AFM micrograph of (a) PDVT-10, (b) PDVT-10/3 wt % DTCP-o, and (c) PDVT-10/10 wt % DTCP-c films.
To further verify whether DTCP exhibits local enrichment or phase separation, energy-dispersive X-ray (EDX) mapping was performed on a representative PDVT-10/3 wt % DTCP film, in which DTCP-induced morphological modulation is clearly observed while maintaining good film uniformity (in Figure). Here, EDX is employed as a qualitative probe to assess the spatial homogeneity of DTCP rather than to establish composition-dependent trends. The fluorine signal, uniquely associated with DTCP, is found to be uniformly distributed across the film surface, with no indication of localized DTCP-rich domains. This observation is fully consistent with the AFM height and phase images, confirming that the observed contrast variations originate from enhanced lateral molecular organization rather than additive precipitation. Overall, the combined AFM and EDX analyses demonstrate that DTCP remains homogeneously dispersed within the PDVT-10 matrix and functions as a morphology-modulating additive that enhances in-plane ordering and surface uniformity under meniscus-guided coating conditions.

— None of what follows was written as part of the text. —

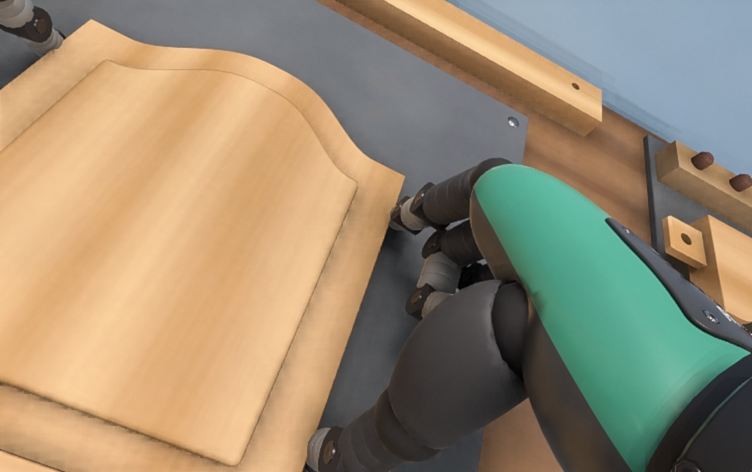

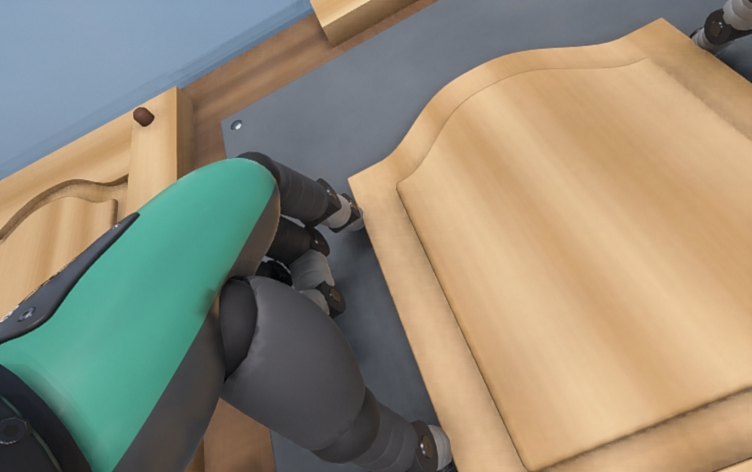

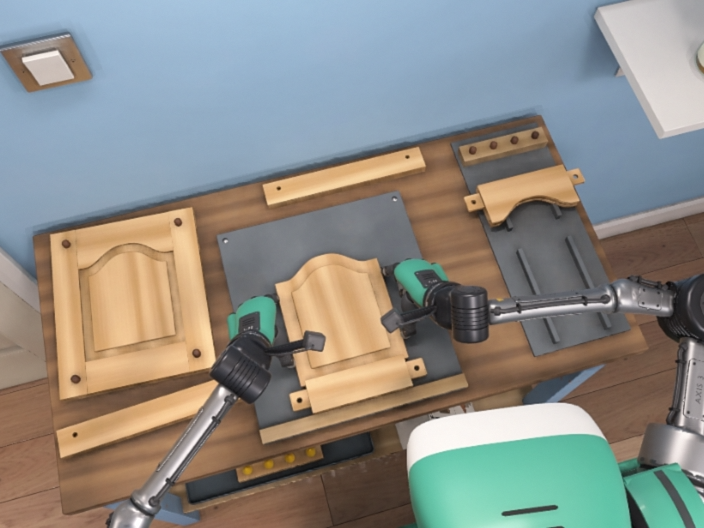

Surface morphology and the EDX elemental mapping of the (a) PDVT-10/3 wt % DTCP-o and (b) PDVT-10/10 wt % DTCP-c films showing the distribution of C, N, S, and F elements.
Optical Anisotropy and Alignment Analysis via Polarized UV–Vis
Spectroscopy
To investigate the position-dependent evolution of molecular alignment during the MGC process, we performed position-dependent polarized UV–vis absorption spectroscopy at three distinct regions along the coating direction: the Start (I), Middle (II), and End (III) zones (Figurea). As shown in Figuresb–d, the absorption spectra measured with light polarization parallel (∥) and perpendicular (⊥) to the coating direction reveal a progressive enhancement in optical anisotropy from the initial contact line to the terminal region for all films. Quantitatively, the dichroic ratio (D) exhibits a clear lateral gradient. In the Start zone (I), the films show relatively low D values (1.05–1.23), indicating limited alignment. This is attributed to the transient nature of the meniscus formation at the leading edge, where unstable contact line dynamics (such as stick–slip motion) disrupt the effective shear field. As the coating progresses to the Middle (II) and End (III) zones, the meniscus transitions into a fully developed steady-state regime. In this stabilized flow environment, the constant evaporation and continuous solution supply allow the shear stress to effectively align the polymer chains. Consequently, the End zone (III) consistently exhibits the highest molecular ordering, with D values reaching a maximum (D = 3.79 for the 3 wt % hybrid film). This systematic increase in alignment (D Start < D Middle < D End) provides compelling evidence for the proposed cooperative crystallization mechanism. It suggests that the templating effect of DTCP is cumulative and relies on the establishment of a stable meniscus to fully propagate. The superior alignment observed in the PDVT-10/3 wt % DTCP-o film at the terminal region further confirms that, under optimized steady-state conditions, DTCP molecules effectively modulate the packing energetics to lock in the shear-induced orientation, minimizing the relaxation of polymer chains during solidification.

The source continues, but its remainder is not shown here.